You did good today!  I was especially proud of you when you tried hard not to cry when your baby boy was upset because he thought you had already left and got underway.  No one knows how you cried at the daycare yesterday when the teacher asked when you were leaving.  No one knows that you had to fight tears in the car, at your desk, or any place that you were alone.  No one knows your secrets but me.

I’m glad that when your held back tears became anger because you honestly and truly didn’t want to hear another person tell you, that you joined the Navy and why are you surprised to be going to sea.  I’m just glad that you held your ground and didn’t let your anger overcome you.  The last thing you need at this point is to start pissing people off with that smart ass mouth of yours.

Trust me, I understand that you want to fall to pieces and that your heart is tearing up inside with the thought of being away.  Put your shell on, no one is going to judge you and if they do, FUCK them.  No one walks in your shoes but you.  No one can tell you how to feel, what to feel, or even how you respond to how you feel.

I know, I know…they say kids are very resilient.  That’s cool when it pertains to other people’s children.  You know that you can’t shield your children from pain in life and it’s hard when you, yourself are the one inflicting pain on them.

I do have a bit of advice for you…remember that the kids are going through something right now also.  They have to say goodbye too.  They also have to endure a separation, not just you.  No matter how hard it is for you, don’t forget to give them their moment to express themselves.  It’s easier to push them away, however, in the next few weeks you are going to have to do better at giving them comfort.  Your a badass, I know it but no more leaving them out in the cold emotionally.

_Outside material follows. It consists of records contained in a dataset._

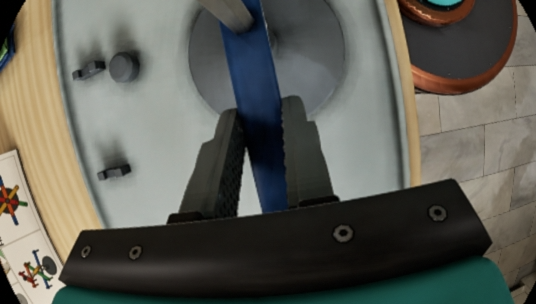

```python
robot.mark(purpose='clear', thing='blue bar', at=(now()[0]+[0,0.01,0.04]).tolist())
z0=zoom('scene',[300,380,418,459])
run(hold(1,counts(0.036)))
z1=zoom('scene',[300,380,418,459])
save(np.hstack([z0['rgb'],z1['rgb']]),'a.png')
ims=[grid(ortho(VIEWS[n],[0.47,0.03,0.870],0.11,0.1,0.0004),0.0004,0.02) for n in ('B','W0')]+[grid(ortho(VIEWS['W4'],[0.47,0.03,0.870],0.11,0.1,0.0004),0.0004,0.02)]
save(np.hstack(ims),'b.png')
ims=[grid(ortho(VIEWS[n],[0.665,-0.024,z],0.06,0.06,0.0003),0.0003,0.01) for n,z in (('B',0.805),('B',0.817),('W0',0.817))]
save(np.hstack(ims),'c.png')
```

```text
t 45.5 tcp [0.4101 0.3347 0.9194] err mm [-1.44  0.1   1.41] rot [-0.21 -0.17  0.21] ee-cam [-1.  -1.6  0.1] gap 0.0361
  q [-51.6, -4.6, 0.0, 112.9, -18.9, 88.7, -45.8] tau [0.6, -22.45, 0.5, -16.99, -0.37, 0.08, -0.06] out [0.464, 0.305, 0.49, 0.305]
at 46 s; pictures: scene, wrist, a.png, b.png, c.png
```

You can’t stop now…17 years is a long time.  Your almost at the finish line.  Don’t be sad, you won’t be gone for long.  You can get through this, you once loved the life of a Sailor, enjoy it while you can because once 20 gets here you will look back and wonder where the time went so fast.

As always, I love you…
Sailor, Wife, Mom
Me

Countdown to the Ship Part Two

In three days, I’m reporting to my new ship and I have to tell you my nerves are on edge. Every night this week, I’ve made that late night trek to the snack closet trying to eat away the anxiety that I’m feeling.

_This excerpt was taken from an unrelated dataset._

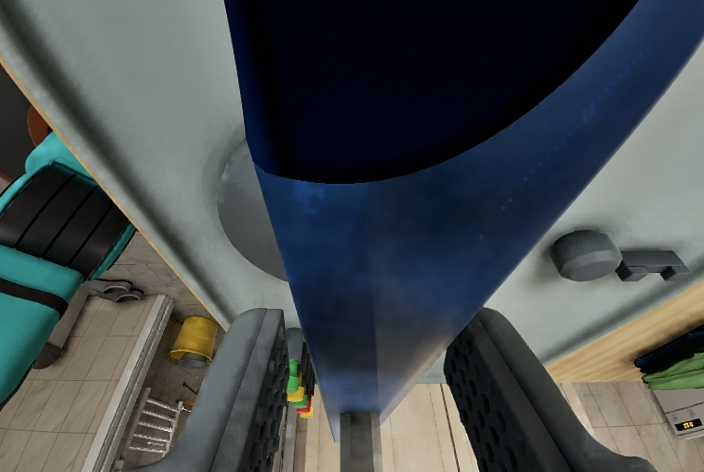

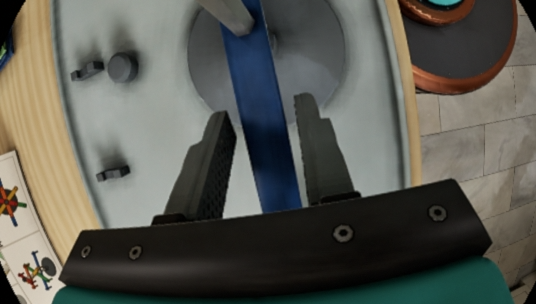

I thought I would have a few weeks before I got underway but that’s not the case. I keep thinking about my son over and over again because I know this is going to be his very first look at what mommy does. For him, it’s his indoctrination to being a part of a Navy family. I wonder how he will feel. Will he be sad? Will he misbehave? Will he cry a lot? Or will he just adjust like everyone tells me he will?

Better yet, how will I do? Will I hold it all together? Will my hard shell still fit or will it not fit because I have been penetrated by these little people for too long?

I should be used to this by now, I mean I’ve been at this now for 17 years. The last 4 1/2 years have ruined me. Somewhere in between these years I’ve discovered motherhood. I’ve learned that I do have feelings. The mask came off probably around the first year of being on shore duty.

I’m so overcome with emotions. More to come.